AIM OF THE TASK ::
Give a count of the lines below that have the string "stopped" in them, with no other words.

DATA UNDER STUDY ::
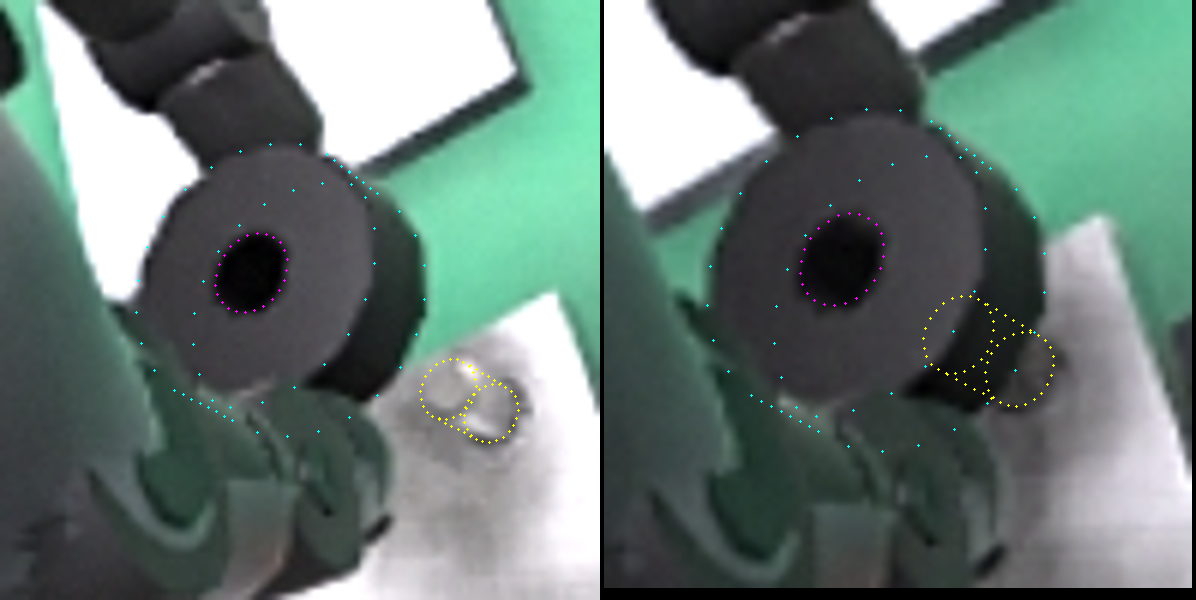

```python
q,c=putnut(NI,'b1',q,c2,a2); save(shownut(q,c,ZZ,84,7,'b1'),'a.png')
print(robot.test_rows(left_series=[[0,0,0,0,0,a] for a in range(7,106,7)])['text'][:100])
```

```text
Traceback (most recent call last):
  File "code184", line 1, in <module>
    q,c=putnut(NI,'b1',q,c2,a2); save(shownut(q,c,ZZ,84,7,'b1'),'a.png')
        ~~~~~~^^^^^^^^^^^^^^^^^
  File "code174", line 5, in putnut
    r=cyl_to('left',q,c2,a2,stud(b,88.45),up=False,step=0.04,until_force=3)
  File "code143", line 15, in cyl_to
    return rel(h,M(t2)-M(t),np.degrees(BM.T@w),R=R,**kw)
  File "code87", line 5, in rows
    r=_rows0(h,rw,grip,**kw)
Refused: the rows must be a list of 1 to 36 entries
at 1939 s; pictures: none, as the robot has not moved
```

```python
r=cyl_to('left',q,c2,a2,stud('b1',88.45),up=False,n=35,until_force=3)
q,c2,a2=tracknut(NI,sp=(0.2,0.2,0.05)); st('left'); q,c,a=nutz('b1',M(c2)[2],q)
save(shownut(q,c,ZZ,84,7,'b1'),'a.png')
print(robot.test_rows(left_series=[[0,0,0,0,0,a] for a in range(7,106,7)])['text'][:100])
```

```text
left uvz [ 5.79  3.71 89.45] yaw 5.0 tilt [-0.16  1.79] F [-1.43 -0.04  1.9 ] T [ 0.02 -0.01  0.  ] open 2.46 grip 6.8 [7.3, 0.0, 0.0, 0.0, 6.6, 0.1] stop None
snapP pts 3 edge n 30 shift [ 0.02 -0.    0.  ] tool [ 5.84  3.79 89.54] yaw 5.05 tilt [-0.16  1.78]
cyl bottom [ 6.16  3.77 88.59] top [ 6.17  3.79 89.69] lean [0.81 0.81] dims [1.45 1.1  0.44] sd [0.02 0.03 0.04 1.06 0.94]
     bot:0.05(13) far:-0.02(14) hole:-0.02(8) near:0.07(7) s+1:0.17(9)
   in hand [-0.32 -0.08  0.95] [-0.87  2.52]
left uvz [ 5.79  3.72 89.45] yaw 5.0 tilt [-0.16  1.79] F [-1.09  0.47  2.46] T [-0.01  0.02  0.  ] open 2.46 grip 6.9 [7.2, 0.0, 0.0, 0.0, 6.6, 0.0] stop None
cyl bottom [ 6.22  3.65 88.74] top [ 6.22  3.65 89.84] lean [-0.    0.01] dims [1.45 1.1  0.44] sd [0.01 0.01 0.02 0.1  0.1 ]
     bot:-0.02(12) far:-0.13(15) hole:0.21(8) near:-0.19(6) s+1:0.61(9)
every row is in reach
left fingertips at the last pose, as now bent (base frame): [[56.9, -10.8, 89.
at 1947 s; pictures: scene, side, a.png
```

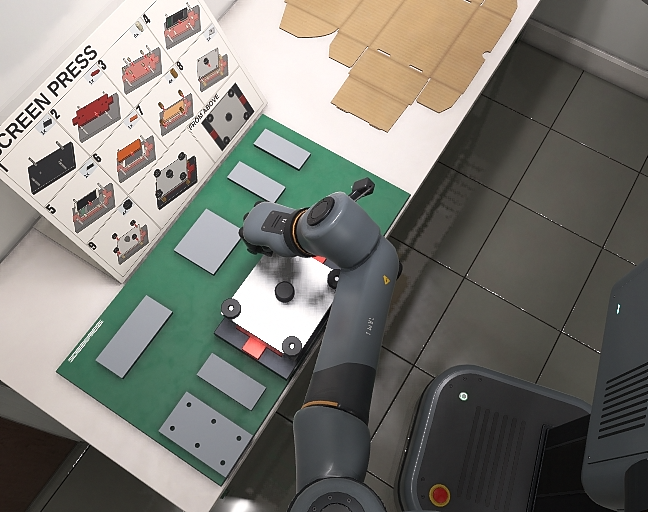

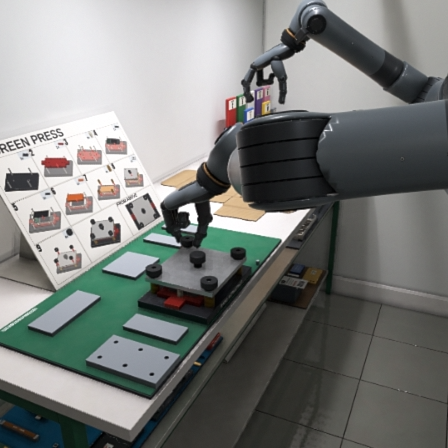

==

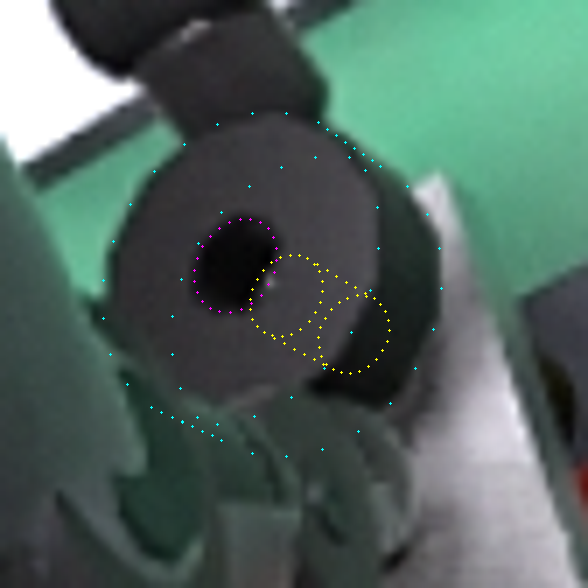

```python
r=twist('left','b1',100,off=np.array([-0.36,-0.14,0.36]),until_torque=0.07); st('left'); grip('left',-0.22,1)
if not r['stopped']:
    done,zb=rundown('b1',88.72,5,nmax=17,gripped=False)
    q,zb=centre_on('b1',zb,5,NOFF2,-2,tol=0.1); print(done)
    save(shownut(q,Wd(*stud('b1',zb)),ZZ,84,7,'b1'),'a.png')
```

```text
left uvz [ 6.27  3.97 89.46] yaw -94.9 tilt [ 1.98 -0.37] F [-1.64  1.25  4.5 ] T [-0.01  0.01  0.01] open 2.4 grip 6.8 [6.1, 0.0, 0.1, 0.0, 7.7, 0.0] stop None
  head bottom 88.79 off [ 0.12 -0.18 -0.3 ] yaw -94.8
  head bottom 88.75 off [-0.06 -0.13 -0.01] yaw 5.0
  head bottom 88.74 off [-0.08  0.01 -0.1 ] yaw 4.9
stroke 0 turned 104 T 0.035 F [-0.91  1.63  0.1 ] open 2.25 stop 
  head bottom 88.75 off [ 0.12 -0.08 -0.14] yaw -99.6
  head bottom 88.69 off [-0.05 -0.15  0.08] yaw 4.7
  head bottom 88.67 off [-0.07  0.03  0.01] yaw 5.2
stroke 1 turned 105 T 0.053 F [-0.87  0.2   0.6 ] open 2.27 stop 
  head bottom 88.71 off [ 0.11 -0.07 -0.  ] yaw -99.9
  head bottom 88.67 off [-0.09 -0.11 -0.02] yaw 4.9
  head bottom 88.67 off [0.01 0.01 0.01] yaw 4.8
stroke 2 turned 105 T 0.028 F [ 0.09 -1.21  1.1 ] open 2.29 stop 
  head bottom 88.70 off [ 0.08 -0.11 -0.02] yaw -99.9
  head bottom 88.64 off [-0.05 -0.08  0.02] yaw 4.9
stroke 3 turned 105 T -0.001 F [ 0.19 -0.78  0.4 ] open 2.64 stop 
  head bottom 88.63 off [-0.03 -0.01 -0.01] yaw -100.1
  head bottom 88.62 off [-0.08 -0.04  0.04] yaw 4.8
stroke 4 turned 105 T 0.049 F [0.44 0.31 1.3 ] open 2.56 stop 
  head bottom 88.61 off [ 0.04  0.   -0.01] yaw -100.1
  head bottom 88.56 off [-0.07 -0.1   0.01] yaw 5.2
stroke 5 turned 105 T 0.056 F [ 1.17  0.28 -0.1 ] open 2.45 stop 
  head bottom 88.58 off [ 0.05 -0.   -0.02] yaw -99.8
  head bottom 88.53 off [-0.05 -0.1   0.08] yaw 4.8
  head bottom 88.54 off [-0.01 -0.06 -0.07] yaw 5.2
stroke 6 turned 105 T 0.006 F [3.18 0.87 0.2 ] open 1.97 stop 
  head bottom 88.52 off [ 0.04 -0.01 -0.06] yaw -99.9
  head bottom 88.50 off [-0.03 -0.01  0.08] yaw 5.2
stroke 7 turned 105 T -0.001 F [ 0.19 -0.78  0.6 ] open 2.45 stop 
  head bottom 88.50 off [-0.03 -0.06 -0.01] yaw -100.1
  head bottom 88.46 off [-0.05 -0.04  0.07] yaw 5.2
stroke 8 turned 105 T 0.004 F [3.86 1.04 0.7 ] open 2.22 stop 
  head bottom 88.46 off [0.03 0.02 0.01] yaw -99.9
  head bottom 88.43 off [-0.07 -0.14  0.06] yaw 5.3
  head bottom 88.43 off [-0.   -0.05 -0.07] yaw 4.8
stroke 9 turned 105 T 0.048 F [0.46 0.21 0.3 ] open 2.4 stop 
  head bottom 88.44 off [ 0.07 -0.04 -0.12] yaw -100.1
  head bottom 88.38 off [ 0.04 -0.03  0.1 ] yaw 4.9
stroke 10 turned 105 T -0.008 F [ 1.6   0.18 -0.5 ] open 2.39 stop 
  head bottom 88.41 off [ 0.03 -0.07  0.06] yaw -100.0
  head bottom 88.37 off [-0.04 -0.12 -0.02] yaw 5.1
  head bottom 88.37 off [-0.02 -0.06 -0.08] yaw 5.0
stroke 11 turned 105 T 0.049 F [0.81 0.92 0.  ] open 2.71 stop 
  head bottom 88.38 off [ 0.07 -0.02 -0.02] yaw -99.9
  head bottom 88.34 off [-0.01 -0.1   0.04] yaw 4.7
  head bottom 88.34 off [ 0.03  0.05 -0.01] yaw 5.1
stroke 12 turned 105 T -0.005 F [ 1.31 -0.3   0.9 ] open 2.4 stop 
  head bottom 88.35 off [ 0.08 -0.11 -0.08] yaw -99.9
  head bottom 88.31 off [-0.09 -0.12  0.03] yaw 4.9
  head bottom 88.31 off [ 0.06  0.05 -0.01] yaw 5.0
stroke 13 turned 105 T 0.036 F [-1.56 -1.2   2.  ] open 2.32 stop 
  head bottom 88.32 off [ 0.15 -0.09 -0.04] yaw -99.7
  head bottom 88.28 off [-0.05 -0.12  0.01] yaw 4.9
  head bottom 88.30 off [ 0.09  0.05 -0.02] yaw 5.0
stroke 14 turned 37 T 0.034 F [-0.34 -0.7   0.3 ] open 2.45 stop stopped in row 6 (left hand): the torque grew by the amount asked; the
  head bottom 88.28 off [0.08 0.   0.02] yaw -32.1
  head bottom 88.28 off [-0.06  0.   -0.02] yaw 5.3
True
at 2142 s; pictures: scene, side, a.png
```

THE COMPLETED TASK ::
2